B - La participation des structures juridiques dans les
paradis fiscaux aux activités de blanchiment
Les paradis-fiscaux fonctionnent comme une gigantesque
lessiveuse et avec un peu de technique et d'habileté, rien n'est plus
facile, qu'en multipliant les sociétés écrans et les
sociétés offshores, de transformer un argent sale en argent
honnête164.
Ainsi, les sociétés domiciliées dans les
paradis-fiscaux ou centres offshores jouent un rôle essentiel pour
structurer le montage de circuits de blanchiment sur la base
d'opérations commerciales et judiciaires. Elles permettent de justifier
les transactions effectuées par la constitution d'une documentation
commerciale (lettre de crédit, factures, etc.) et l'utilisation des
comptes ouverts en leur nom dans les institutions bancaires. Il est fait un
recours de plus en plus fréquent à la création des
structures de blanchiment complexes qui utilisent les kyrielles de
sociétés pour multiplier les coupe-circuits et accroitre la
difficulté de relier l'argent à l'activité criminelle
d'où il provient165. Nous retenons quelques-unes de ces
structures.
? Les sociétés écrans :
Elles ont une activité réelle, à temps plein ou à
temps partiel, qui est utilisée comme couverture ou appui logistique
à des opérations commerciales légitimes ou criminelles.

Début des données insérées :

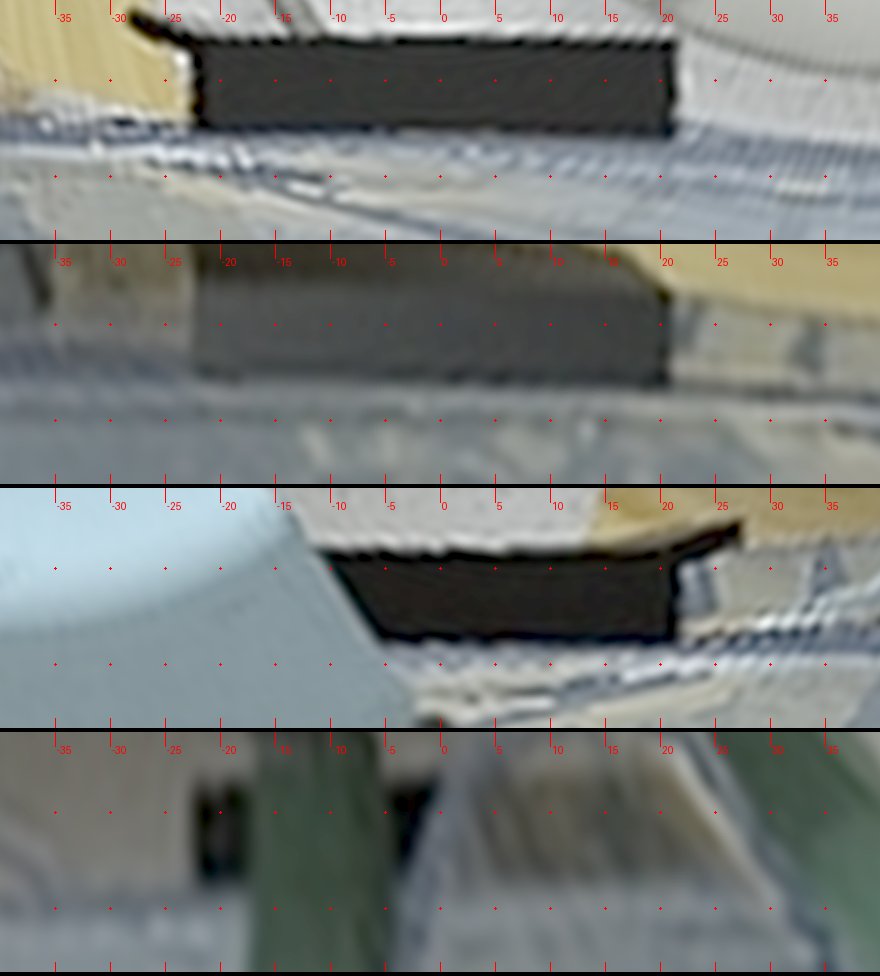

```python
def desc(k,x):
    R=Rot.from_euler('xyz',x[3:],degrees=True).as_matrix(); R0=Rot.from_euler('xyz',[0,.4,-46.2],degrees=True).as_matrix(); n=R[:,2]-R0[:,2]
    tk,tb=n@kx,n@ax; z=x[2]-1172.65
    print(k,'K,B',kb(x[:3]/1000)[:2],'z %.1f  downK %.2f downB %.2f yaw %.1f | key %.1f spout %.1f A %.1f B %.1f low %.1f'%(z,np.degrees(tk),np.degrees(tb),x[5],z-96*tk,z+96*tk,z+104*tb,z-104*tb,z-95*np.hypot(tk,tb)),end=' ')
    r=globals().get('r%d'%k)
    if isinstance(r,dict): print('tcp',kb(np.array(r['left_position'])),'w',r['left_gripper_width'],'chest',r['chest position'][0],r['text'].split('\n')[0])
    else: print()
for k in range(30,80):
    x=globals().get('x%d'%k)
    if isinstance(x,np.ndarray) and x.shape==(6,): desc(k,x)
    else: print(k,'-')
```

Généralement, les sociétés écrans n'ont
aucun actif dans le lieu de leur immatriculation ou
d'enregistrement166.
? Les sociétés fantômes :
Elles sont, comme leur nom l'indique, purement fictives en ce sens qu'elles
n'ont pas été immatriculées ou enregistrées. Elles
n'existent que par le nom. Elles servent à dissimuler le
bénéficiaire effectif des opérations financières de
la société et des actifs détenus. En
générale, une société fantôme est
détenue par une autre société fantôme,
elle-même détenue par une autre société
fantôme ou un trust, et ainsi de suite167. Dès lors, il
est pratiquement impossible pour les autorités judiciaires et fiscales
ou toute autre personne d'identifier leurs propriétaires réels,
responsables au final des actions de l'entreprise.
? Les sociétés dormantes : Ce
sont des sociétés qui, après leur création, sont
conservées dormantes par un intermédiaire, souvent un avocat, qui
paie toutes les
164 DUPUIS (M.-C.), « Argent sale : la
finance criminelle-t-elle l'économie mondiale ? », éd. PUF,
Paris, 1999, p. 64.
165 MODOU DIAKHATE (S.), La lutte contre
la délinquance économique et financière dans l'Union
Économique et Monétaire Ouest Africaine (UEMOA) et dans
l'Organisation pour l'Harmonisation en Afrique du Droit des Affaires (OHADA) :
état des lieux et perspectives, Op.cit., p. 277.
166 Ibidem
167 AZI NAZIHA, Blanchiment d'argent :
techniques et moyens de lutte (cas de la banque société
générale Algérie), Op. Cit., p. 12.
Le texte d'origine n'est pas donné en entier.